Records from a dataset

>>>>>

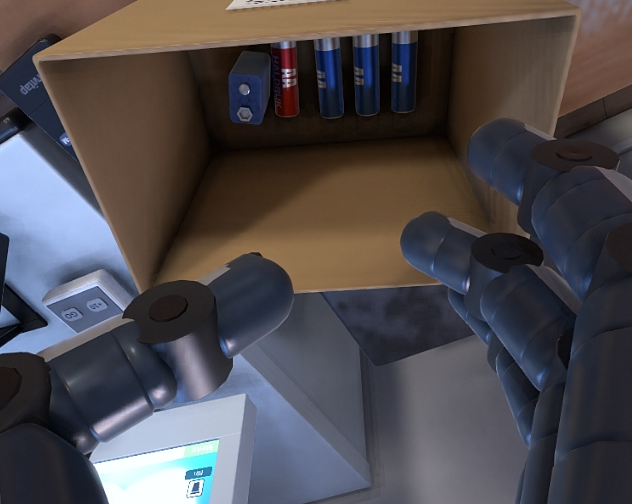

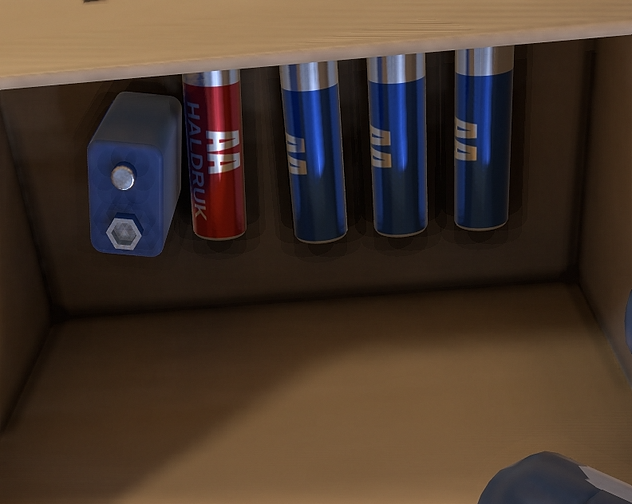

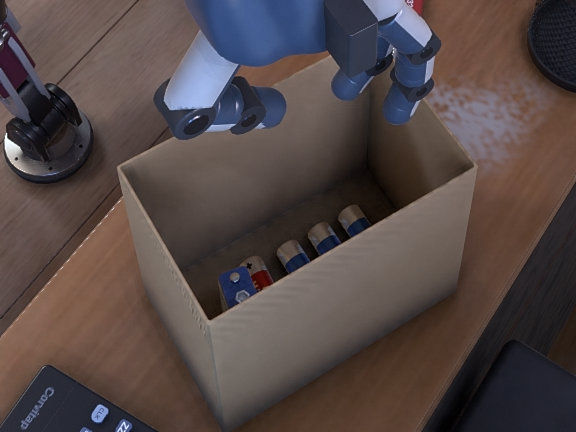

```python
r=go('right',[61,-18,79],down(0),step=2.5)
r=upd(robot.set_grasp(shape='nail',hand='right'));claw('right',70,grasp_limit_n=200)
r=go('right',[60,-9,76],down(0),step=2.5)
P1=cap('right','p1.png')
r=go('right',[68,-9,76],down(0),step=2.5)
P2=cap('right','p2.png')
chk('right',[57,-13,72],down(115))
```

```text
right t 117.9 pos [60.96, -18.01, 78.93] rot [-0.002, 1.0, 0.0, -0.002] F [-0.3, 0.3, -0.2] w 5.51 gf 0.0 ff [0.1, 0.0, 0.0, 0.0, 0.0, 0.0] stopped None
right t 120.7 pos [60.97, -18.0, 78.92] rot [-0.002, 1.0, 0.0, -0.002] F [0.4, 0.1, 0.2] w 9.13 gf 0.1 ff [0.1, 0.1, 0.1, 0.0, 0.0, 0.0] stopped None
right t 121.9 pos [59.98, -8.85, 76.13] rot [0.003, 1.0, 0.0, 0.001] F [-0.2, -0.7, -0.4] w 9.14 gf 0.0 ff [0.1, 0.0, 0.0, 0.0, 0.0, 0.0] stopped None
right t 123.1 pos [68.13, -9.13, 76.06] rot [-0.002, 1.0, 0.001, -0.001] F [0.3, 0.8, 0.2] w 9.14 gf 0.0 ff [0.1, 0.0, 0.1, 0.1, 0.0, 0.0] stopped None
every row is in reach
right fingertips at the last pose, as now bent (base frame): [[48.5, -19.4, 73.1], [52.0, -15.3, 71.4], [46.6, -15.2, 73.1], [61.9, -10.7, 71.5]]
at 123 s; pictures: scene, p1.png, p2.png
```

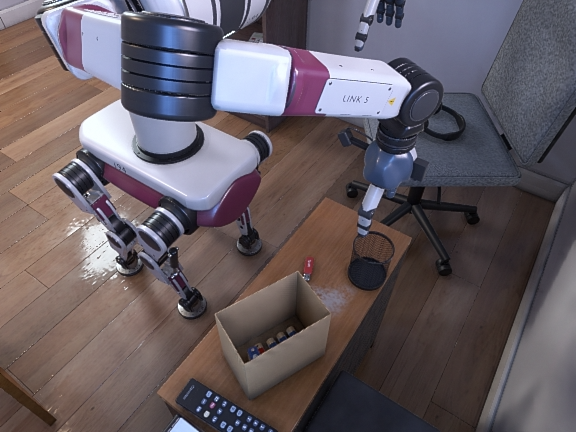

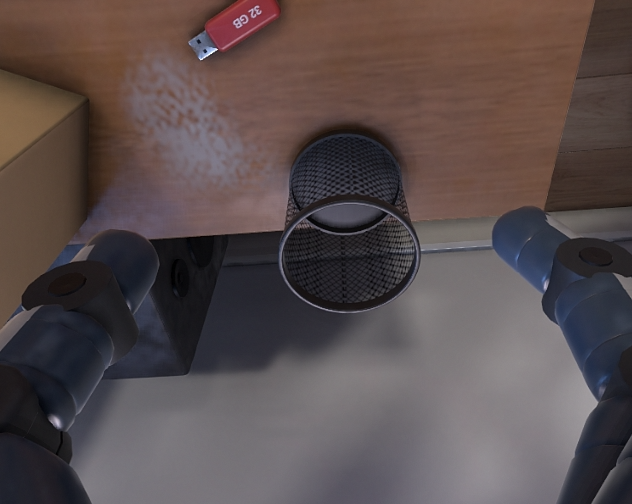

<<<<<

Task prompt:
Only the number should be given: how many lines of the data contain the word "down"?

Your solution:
4